It is not the first time
that I made exciting discoveries at the
children and youth film section known under the terrible name
“Generation” but a section which seems to be for me the only one in this festival which has a distinctive contour.
Another aspect of this year´s
festival edition will stay with me: Except one example, almost all
other films which inspired me, are documentaries. Even though all of
these documentaries might have different approaches. Loving Lorna,
for instance seems to be very close to the favoured documentary
filmmaker of my country: Peter Nestler and Helke Misselwitz. I have
seen Loving Lorna in Berlin´s most beautiful film theatre
called Zoo-Palast and I feel again confirmed that documentaries
belong to the big screen.
The film is a miniature of
the life of an Irish working class family in a social deprived suburb
of Dublin. The father is unemployed for some years and caring for his
horses is his way to deal with it.
The mother suffers under
epilepsy, which restricts her life in a certain way. She compensates
this with her passion about books, reading, collecting all kinds of literature and bringing
her private library always in a new order. The small insights in the
dreams and longings of this people is filmed with big reverence.
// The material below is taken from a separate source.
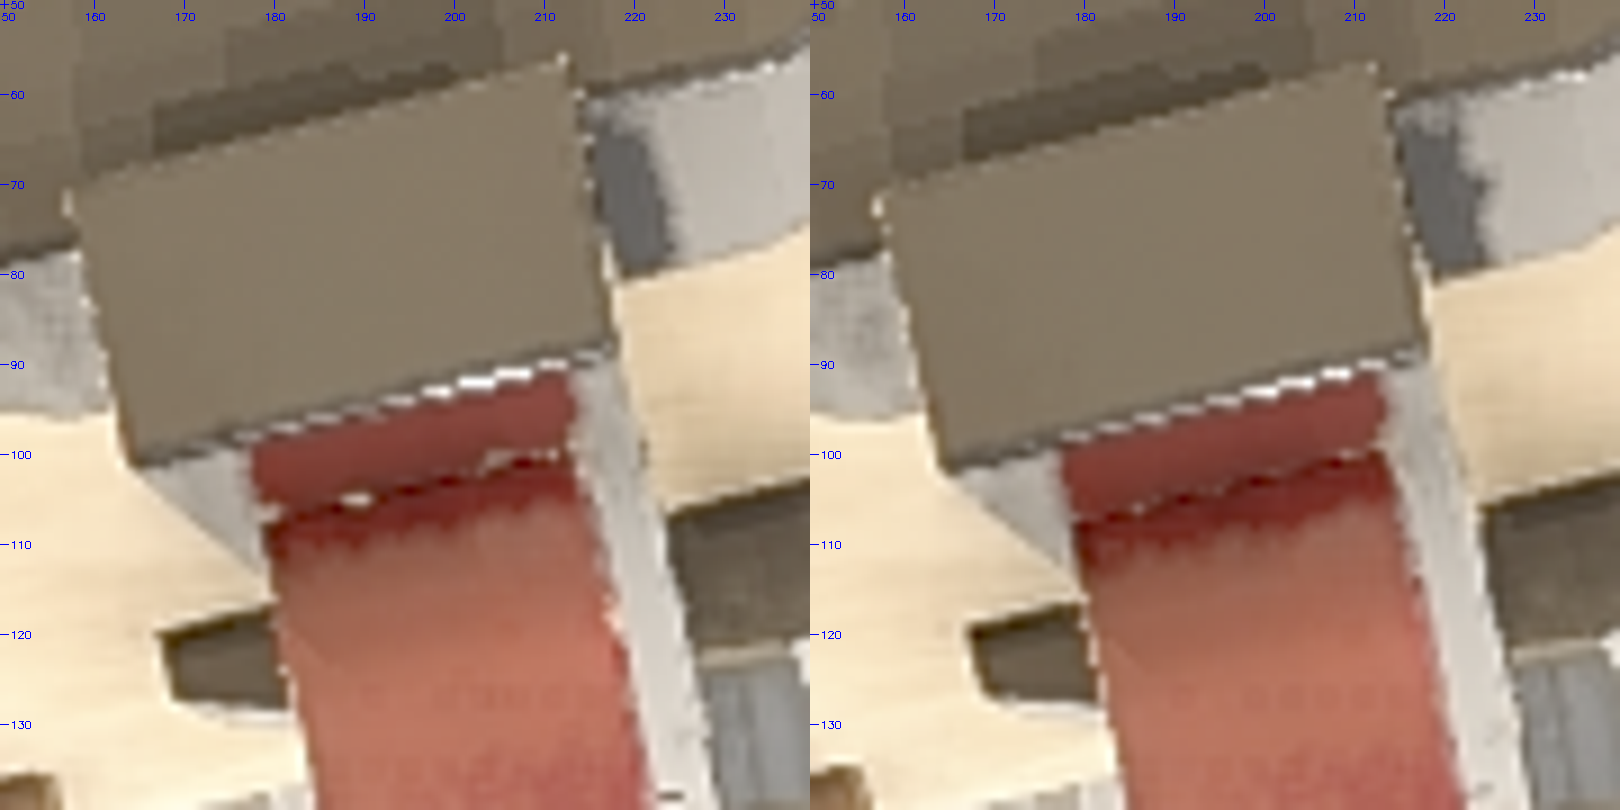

These insights are very intimate but discreet at the same time. One
of their children is the 17 years old red-haired and freckled Lorna
who has inherited the love for horses from her father. Her own horse is at the same
age like her. She wants to become a farrier, a profession which almost becomes extinct. Her violent backache will probably prevent her
from fulfilling her dream.
The film is close to the
idea of André Bazin once described in his book on Jean Renoir, that “the
things appear like accidental in front of our eyes and it is just a
temporary privilege we enjoy.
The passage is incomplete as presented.